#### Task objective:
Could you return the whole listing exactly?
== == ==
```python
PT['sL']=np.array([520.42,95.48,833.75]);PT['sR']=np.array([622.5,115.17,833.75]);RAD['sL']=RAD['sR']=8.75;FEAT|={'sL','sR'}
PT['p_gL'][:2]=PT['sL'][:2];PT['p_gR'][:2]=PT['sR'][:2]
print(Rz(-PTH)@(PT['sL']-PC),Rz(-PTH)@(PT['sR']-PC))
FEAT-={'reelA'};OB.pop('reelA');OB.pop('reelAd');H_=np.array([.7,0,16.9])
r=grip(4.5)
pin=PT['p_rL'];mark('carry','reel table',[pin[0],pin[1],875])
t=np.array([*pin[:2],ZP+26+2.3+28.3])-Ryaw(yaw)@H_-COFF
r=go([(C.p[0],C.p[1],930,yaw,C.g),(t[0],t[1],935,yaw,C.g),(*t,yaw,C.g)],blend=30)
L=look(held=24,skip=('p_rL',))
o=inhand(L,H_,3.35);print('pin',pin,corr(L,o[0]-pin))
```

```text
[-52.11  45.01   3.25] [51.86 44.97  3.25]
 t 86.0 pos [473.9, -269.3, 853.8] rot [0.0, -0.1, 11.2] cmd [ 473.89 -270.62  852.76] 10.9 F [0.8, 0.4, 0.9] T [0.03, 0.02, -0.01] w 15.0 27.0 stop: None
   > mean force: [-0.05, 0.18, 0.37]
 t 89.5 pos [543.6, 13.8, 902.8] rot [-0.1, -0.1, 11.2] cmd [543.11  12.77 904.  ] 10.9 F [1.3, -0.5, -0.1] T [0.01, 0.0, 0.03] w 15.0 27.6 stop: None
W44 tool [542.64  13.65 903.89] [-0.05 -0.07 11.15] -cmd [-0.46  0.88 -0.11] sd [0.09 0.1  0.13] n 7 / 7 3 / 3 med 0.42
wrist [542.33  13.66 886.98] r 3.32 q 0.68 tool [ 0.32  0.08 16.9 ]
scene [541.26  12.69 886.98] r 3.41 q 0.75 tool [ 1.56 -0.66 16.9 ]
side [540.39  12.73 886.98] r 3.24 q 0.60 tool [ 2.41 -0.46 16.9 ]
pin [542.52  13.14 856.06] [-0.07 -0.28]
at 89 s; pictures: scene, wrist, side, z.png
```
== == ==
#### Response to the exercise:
```python
PT['sL']=np.array([520.42,95.48,833.75]);PT['sR']=np.array([622.5,115.17,833.75]);RAD['sL']=RAD['sR']=8.75;FEAT|={'sL','sR'}
PT['p_gL'][:2]=PT['sL'][:2];PT['p_gR'][:2]=PT['sR'][:2]
print(Rz(-PTH)@(PT['sL']-PC),Rz(-PTH)@(PT['sR']-PC))
FEAT-={'reelA'};OB.pop('reelA');OB.pop('reelAd');H_=np.array([.7,0,16.9])
r=grip(4.5)
pin=PT['p_rL'];mark('carry','reel table',[pin[0],pin[1],875])
t=np.array([*pin[:2],ZP+26+2.3+28.3])-Ryaw(yaw)@H_-COFF
r=go([(C.p[0],C.p[1],930,yaw,C.g),(t[0],t[1],935,yaw,C.g),(*t,yaw,C.g)],blend=30)
L=look(held=24,skip=('p_rL',))
o=inhand(L,H_,3.35);print('pin',pin,corr(L,o[0]-pin))
```

```text
[-52.11  45.01   3.25] [51.86 44.97  3.25]
 t 86.0 pos [473.9, -269.3, 853.8] rot [0.0, -0.1, 11.2] cmd [ 473.89 -270.62  852.76] 10.9 F [0.8, 0.4, 0.9] T [0.03, 0.02, -0.01] w 15.0 27.0 stop: None
   > mean force: [-0.05, 0.18, 0.37]
 t 89.5 pos [543.6, 13.8, 902.8] rot [-0.1, -0.1, 11.2] cmd [543.11  12.77 904.  ] 10.9 F [1.3, -0.5, -0.1] T [0.01, 0.0, 0.03] w 15.0 27.6 stop: None
W44 tool [542.64  13.65 903.89] [-0.05 -0.07 11.15] -cmd [-0.46  0.88 -0.11] sd [0.09 0.1  0.13] n 7 / 7 3 / 3 med 0.42
wrist [542.33  13.66 886.98] r 3.32 q 0.68 tool [ 0.32  0.08 16.9 ]
scene [541.26  12.69 886.98] r 3.41 q 0.75 tool [ 1.56 -0.66 16.9 ]
side [540.39  12.73 886.98] r 3.24 q 0.60 tool [ 2.41 -0.46 16.9 ]
pin [542.52  13.14 856.06] [-0.07 -0.28]
at 89 s; pictures: scene, wrist, side, z.png
```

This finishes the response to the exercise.